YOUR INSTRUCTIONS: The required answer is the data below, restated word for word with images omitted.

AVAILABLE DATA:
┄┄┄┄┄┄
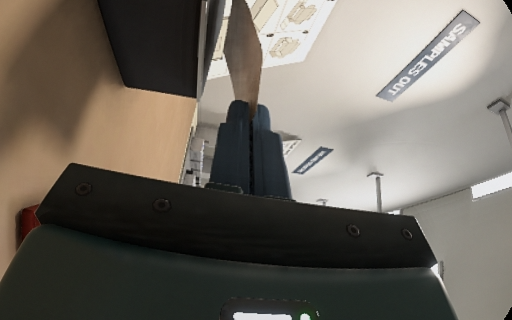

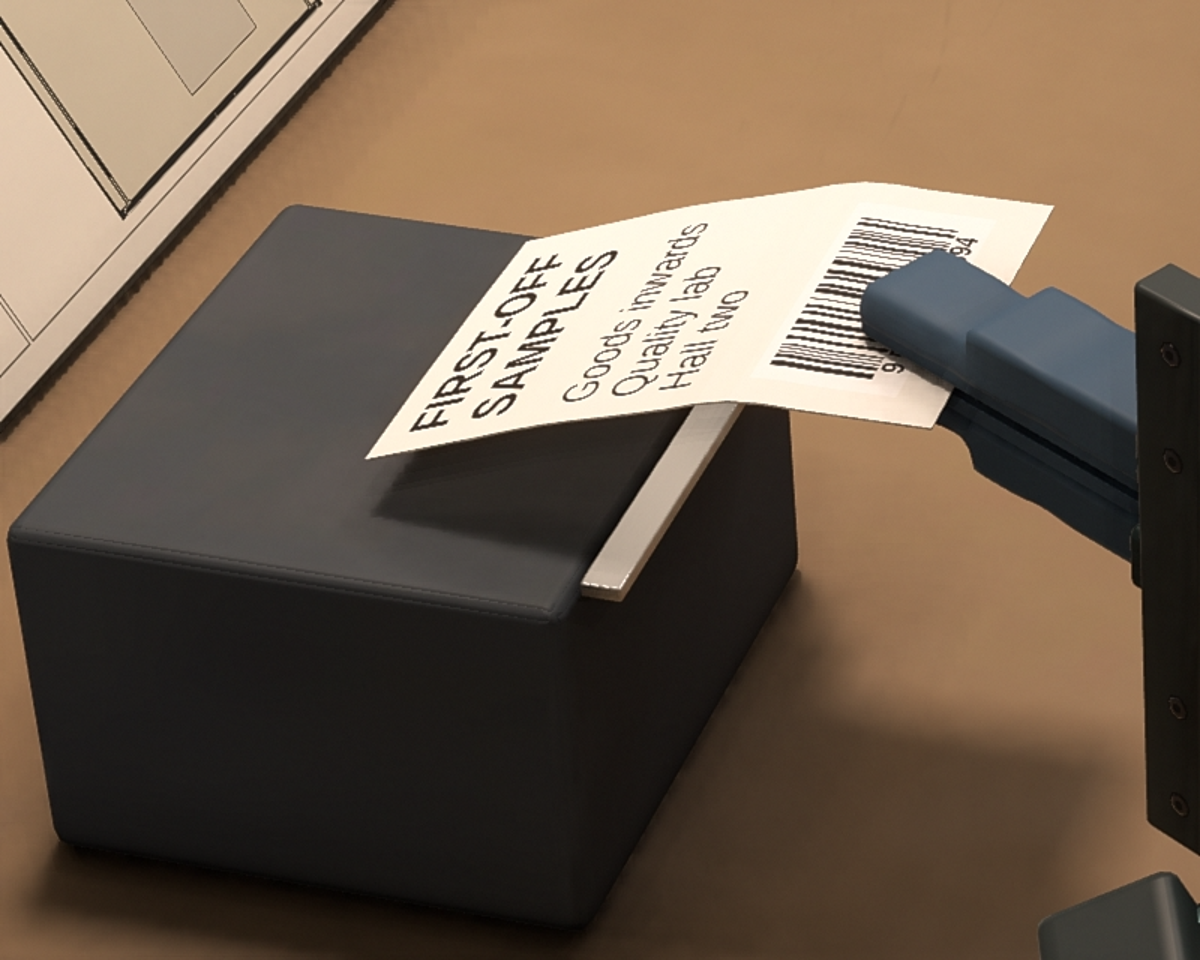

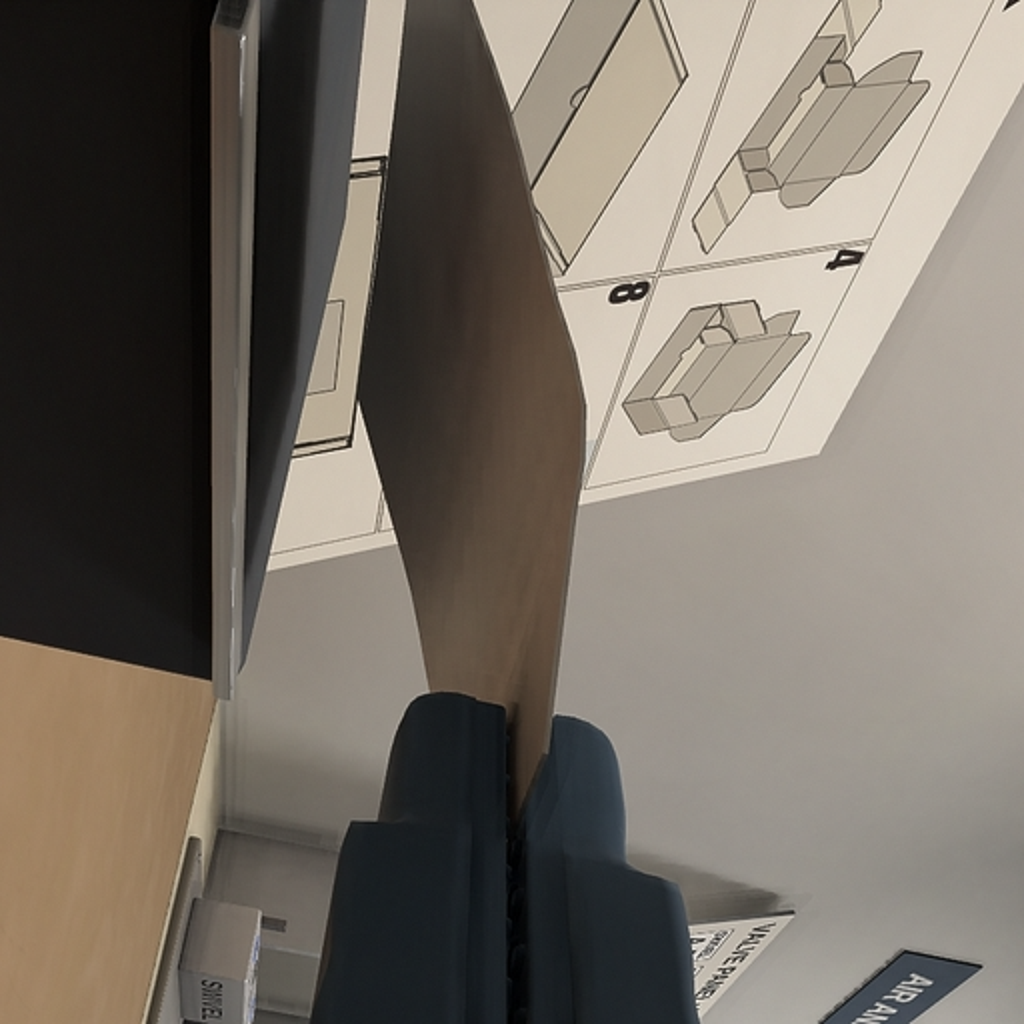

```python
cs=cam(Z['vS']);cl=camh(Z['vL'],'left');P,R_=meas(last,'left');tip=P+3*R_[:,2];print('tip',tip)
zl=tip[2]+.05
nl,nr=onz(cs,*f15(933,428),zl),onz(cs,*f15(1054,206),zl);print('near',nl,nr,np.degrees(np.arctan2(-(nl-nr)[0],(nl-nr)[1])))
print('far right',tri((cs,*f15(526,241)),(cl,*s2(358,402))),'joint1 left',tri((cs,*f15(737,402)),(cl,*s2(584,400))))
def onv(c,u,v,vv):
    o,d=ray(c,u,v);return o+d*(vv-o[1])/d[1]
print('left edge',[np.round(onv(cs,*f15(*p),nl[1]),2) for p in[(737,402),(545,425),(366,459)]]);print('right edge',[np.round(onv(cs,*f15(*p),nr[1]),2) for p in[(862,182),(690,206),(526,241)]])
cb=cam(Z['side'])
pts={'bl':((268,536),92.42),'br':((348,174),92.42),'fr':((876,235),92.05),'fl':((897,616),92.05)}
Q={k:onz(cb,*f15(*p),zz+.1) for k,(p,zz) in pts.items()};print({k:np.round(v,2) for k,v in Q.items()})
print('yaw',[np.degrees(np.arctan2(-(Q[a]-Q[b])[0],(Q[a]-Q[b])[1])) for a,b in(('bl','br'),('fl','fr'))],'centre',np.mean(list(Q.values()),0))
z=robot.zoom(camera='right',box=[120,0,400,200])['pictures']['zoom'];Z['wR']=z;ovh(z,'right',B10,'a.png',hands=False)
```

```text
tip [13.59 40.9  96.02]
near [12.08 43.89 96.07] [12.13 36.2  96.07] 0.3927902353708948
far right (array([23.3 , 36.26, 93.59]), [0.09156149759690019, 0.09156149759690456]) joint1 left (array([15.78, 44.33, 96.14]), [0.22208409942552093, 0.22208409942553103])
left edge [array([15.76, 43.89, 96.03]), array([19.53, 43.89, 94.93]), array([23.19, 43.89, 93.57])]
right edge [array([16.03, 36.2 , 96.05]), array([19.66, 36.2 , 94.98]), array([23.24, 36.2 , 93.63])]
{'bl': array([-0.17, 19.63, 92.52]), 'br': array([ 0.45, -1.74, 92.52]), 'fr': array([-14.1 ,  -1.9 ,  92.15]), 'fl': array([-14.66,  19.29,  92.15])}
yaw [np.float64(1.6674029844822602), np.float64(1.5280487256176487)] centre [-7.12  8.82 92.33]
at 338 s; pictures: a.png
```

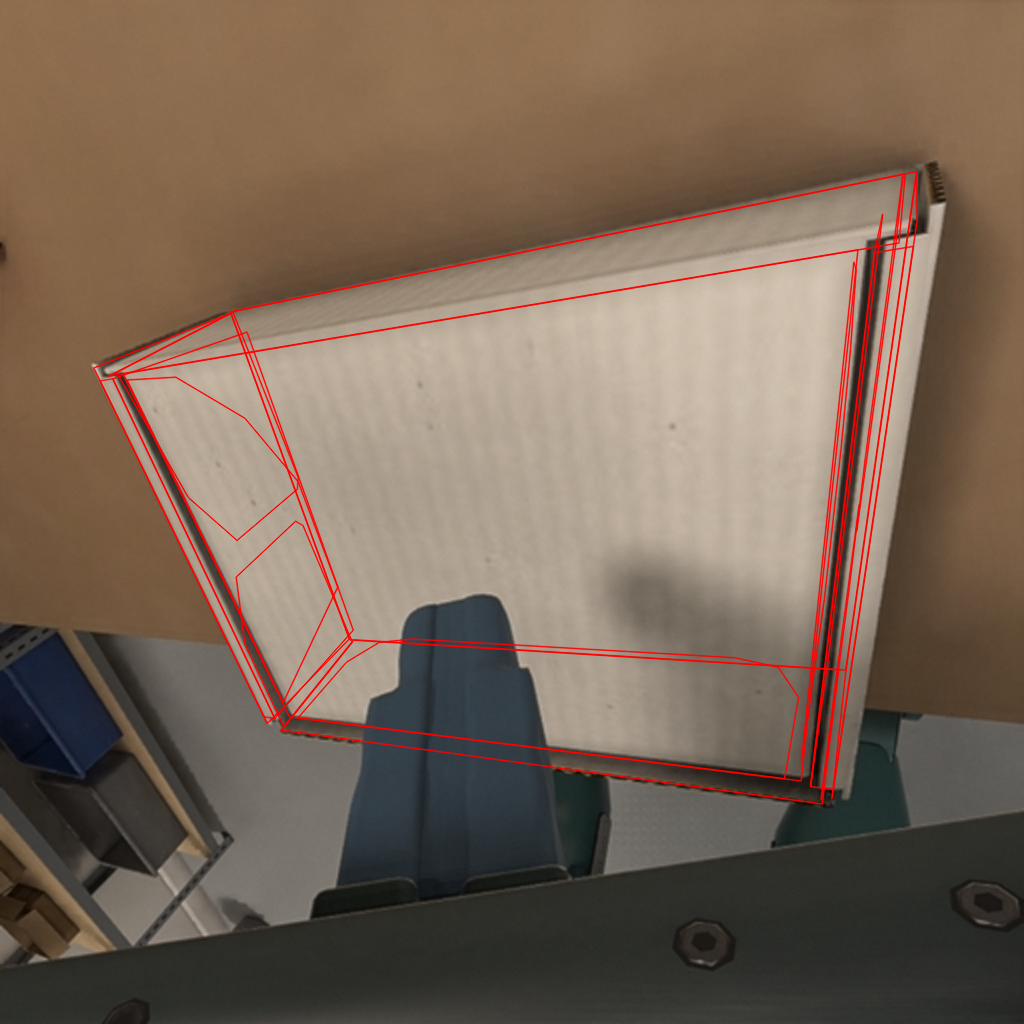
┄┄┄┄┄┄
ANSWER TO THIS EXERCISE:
```python
cs=cam(Z['vS']);cl=camh(Z['vL'],'left');P,R_=meas(last,'left');tip=P+3*R_[:,2];print('tip',tip)
zl=tip[2]+.05
nl,nr=onz(cs,*f15(933,428),zl),onz(cs,*f15(1054,206),zl);print('near',nl,nr,np.degrees(np.arctan2(-(nl-nr)[0],(nl-nr)[1])))
print('far right',tri((cs,*f15(526,241)),(cl,*s2(358,402))),'joint1 left',tri((cs,*f15(737,402)),(cl,*s2(584,400))))
def onv(c,u,v,vv):
    o,d=ray(c,u,v);return o+d*(vv-o[1])/d[1]
print('left edge',[np.round(onv(cs,*f15(*p),nl[1]),2) for p in[(737,402),(545,425),(366,459)]]);print('right edge',[np.round(onv(cs,*f15(*p),nr[1]),2) for p in[(862,182),(690,206),(526,241)]])
cb=cam(Z['side'])
pts={'bl':((268,536),92.42),'br':((348,174),92.42),'fr':((876,235),92.05),'fl':((897,616),92.05)}
Q={k:onz(cb,*f15(*p),zz+.1) for k,(p,zz) in pts.items()};print({k:np.round(v,2) for k,v in Q.items()})
print('yaw',[np.degrees(np.arctan2(-(Q[a]-Q[b])[0],(Q[a]-Q[b])[1])) for a,b in(('bl','br'),('fl','fr'))],'centre',np.mean(list(Q.values()),0))
z=robot.zoom(camera='right',box=[120,0,400,200])['pictures']['zoom'];Z['wR']=z;ovh(z,'right',B10,'a.png',hands=False)
```

```text
tip [13.59 40.9  96.02]
near [12.08 43.89 96.07] [12.13 36.2  96.07] 0.3927902353708948
far right (array([23.3 , 36.26, 93.59]), [0.09156149759690019, 0.09156149759690456]) joint1 left (array([15.78, 44.33, 96.14]), [0.22208409942552093, 0.22208409942553103])
left edge [array([15.76, 43.89, 96.03]), array([19.53, 43.89, 94.93]), array([23.19, 43.89, 93.57])]
right edge [array([16.03, 36.2 , 96.05]), array([19.66, 36.2 , 94.98]), array([23.24, 36.2 , 93.63])]
{'bl': array([-0.17, 19.63, 92.52]), 'br': array([ 0.45, -1.74, 92.52]), 'fr': array([-14.1 ,  -1.9 ,  92.15]), 'fl': array([-14.66,  19.29,  92.15])}
yaw [np.float64(1.6674029844822602), np.float64(1.5280487256176487)] centre [-7.12  8.82 92.33]
at 338 s; pictures: a.png
```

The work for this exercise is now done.